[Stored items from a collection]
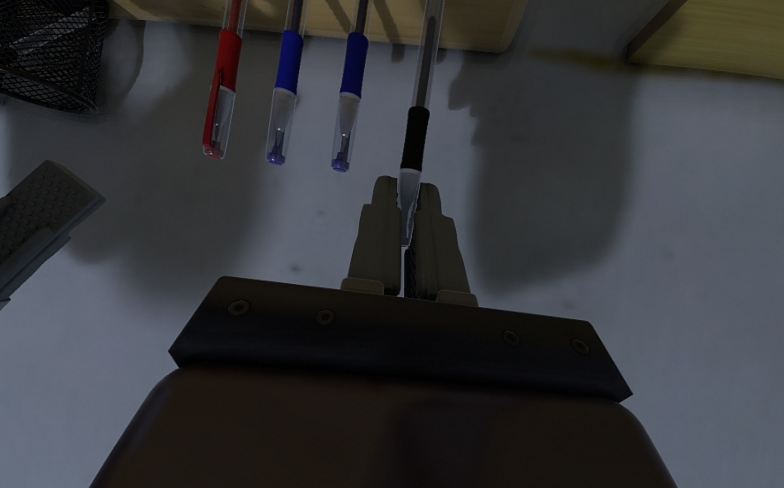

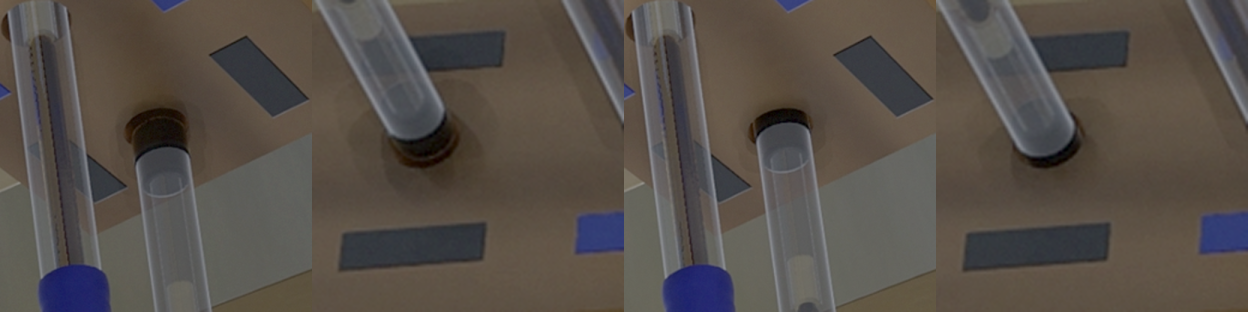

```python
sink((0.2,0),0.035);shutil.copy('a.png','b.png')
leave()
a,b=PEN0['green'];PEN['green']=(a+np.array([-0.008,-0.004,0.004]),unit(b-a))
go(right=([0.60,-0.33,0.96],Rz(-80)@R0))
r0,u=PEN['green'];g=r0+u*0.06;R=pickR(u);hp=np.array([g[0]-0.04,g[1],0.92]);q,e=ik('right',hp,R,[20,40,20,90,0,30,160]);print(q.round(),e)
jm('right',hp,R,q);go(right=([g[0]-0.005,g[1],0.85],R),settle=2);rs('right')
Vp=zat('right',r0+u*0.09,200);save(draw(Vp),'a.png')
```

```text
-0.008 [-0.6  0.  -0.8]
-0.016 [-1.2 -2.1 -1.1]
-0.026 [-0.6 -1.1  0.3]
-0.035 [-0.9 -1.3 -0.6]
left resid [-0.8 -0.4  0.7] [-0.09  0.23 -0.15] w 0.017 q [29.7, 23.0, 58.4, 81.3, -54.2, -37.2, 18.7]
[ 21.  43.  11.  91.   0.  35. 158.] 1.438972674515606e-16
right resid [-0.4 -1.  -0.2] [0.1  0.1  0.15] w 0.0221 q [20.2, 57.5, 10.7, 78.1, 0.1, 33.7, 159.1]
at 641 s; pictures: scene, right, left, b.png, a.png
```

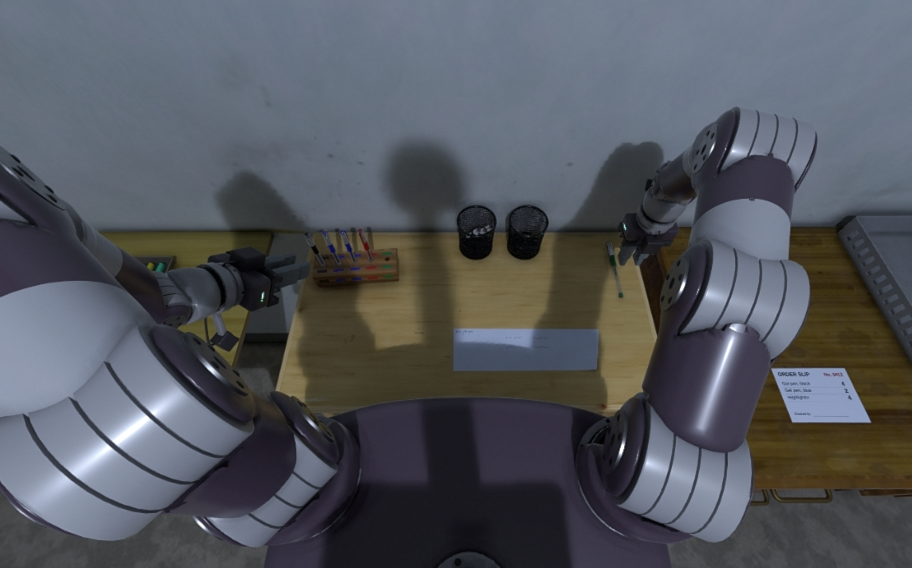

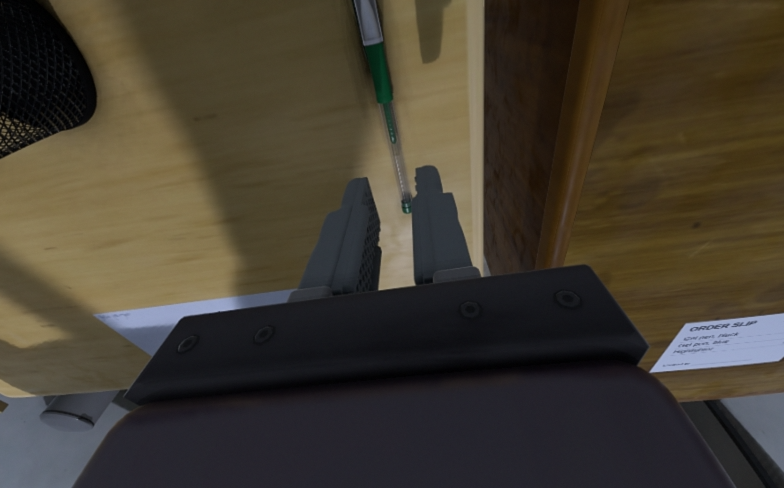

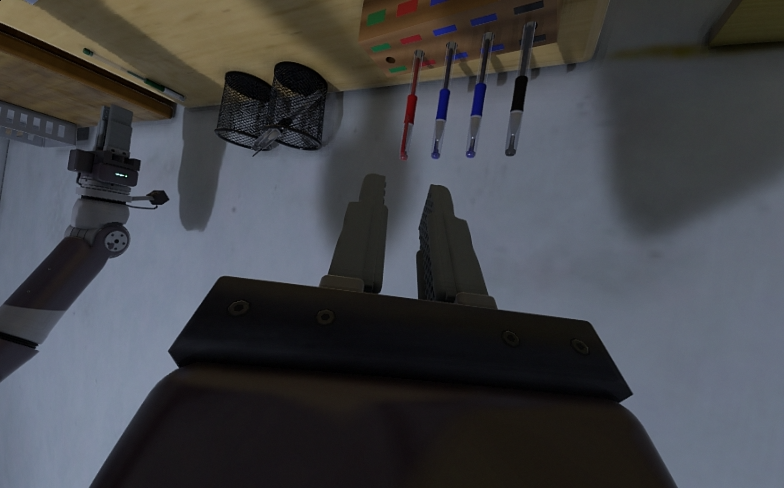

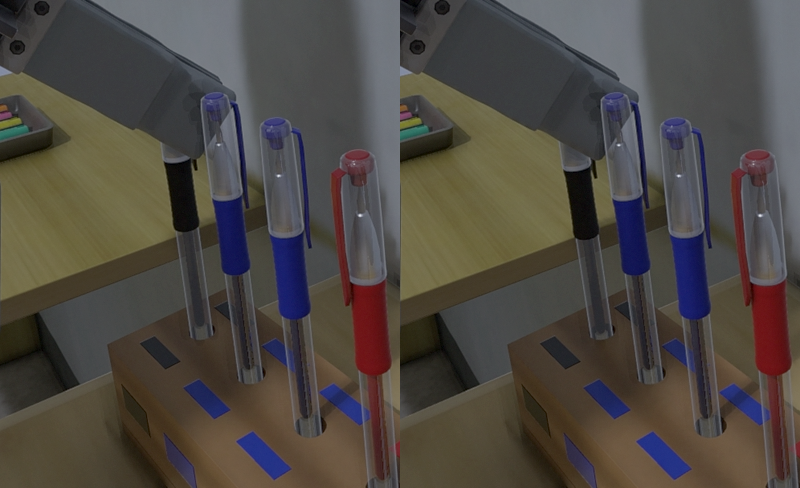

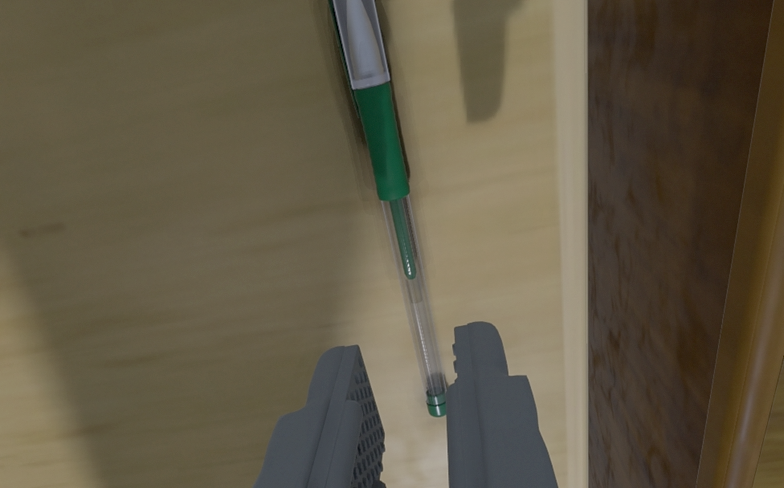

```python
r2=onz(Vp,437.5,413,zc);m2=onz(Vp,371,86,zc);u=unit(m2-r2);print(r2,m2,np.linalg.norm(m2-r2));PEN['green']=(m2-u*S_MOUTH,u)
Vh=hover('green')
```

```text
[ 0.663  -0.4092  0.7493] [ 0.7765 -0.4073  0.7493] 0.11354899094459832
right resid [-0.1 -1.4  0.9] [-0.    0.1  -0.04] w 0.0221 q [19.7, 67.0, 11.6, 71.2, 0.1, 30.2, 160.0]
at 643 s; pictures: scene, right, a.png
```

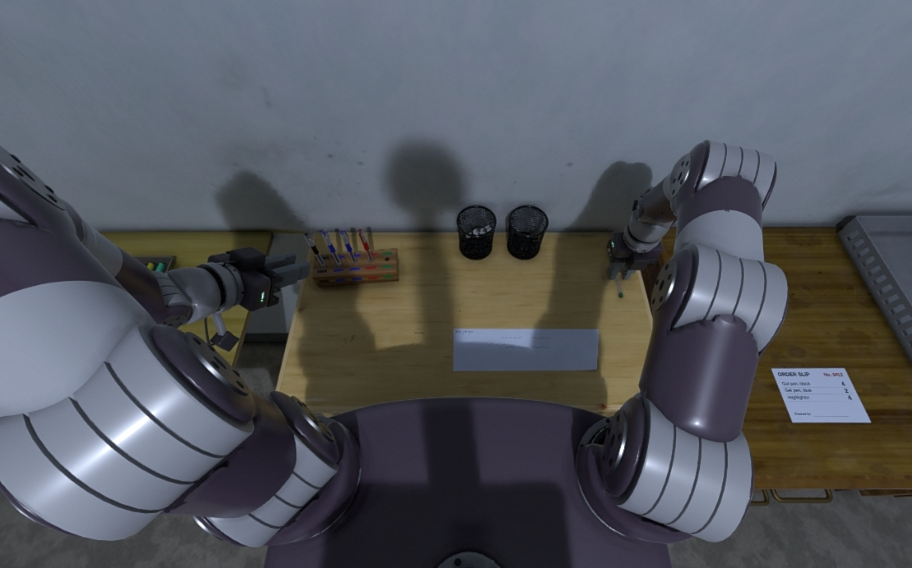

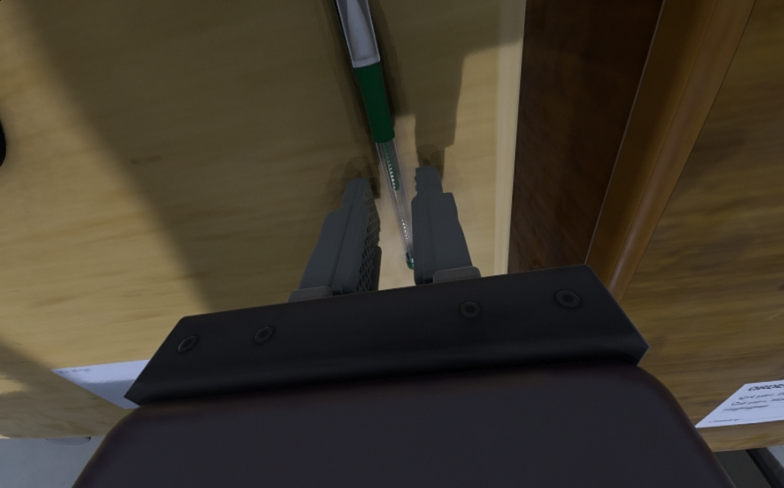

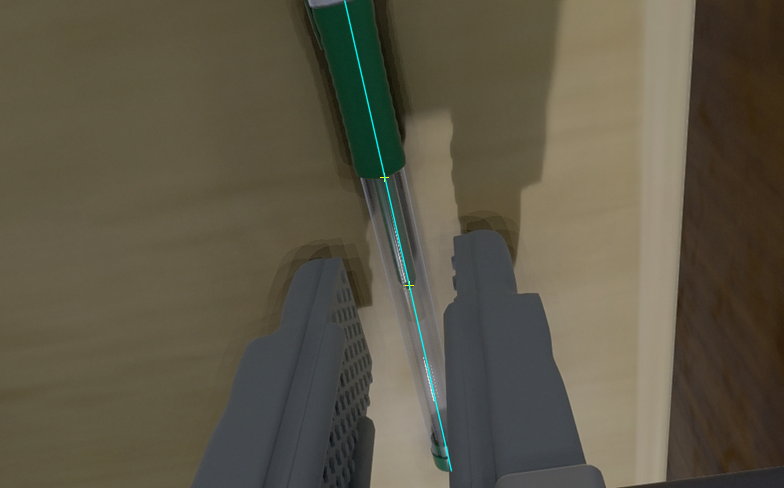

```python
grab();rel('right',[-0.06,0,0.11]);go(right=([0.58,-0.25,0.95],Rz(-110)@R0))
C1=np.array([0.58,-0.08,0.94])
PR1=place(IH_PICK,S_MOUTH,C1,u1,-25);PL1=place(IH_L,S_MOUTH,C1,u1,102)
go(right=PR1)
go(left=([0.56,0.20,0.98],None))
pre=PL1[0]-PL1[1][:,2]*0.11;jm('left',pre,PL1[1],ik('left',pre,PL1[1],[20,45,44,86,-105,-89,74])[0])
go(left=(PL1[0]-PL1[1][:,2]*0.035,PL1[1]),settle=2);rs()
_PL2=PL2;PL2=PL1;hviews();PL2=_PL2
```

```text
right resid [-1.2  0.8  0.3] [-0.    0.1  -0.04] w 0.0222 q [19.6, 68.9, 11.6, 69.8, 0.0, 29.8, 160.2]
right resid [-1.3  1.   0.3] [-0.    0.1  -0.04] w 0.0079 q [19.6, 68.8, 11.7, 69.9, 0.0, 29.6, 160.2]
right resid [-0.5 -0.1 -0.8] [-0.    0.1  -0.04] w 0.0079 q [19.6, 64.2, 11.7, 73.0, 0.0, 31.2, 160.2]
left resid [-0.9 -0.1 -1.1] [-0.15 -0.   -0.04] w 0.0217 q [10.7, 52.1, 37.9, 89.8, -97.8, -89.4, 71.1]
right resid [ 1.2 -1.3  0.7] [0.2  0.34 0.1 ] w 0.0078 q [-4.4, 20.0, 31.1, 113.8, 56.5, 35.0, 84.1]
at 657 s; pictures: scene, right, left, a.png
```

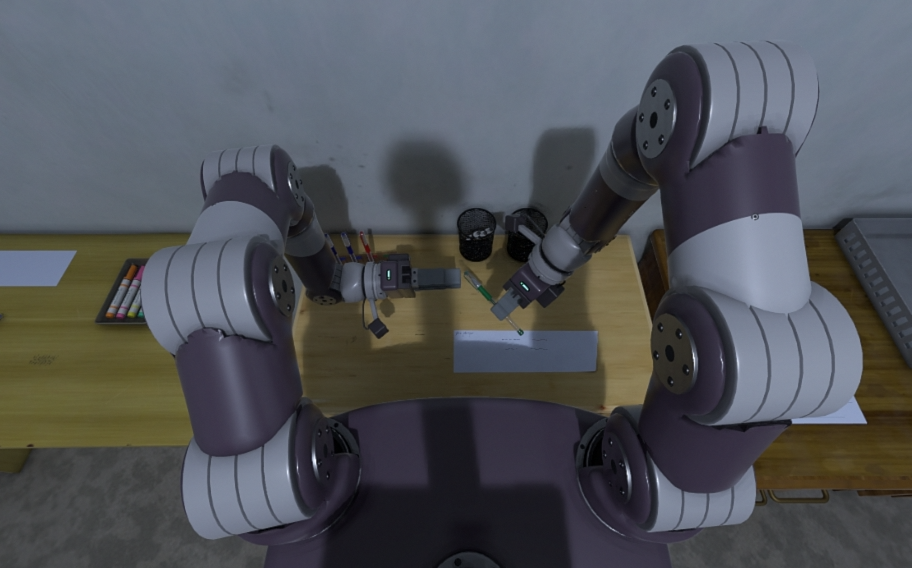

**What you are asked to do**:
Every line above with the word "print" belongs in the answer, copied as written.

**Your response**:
r0,u=PEN['green'];g=r0+u*0.06;R=pickR(u);hp=np.array([g[0]-0.04,g[1],0.92]);q,e=ik('right',hp,R,[20,40,20,90,0,30,160]);print(q.round(),e)
r2=onz(Vp,437.5,413,zc);m2=onz(Vp,371,86,zc);u=unit(m2-r2);print(r2,m2,np.linalg.norm(m2-r2));PEN['green']=(m2-u*S_MOUTH,u)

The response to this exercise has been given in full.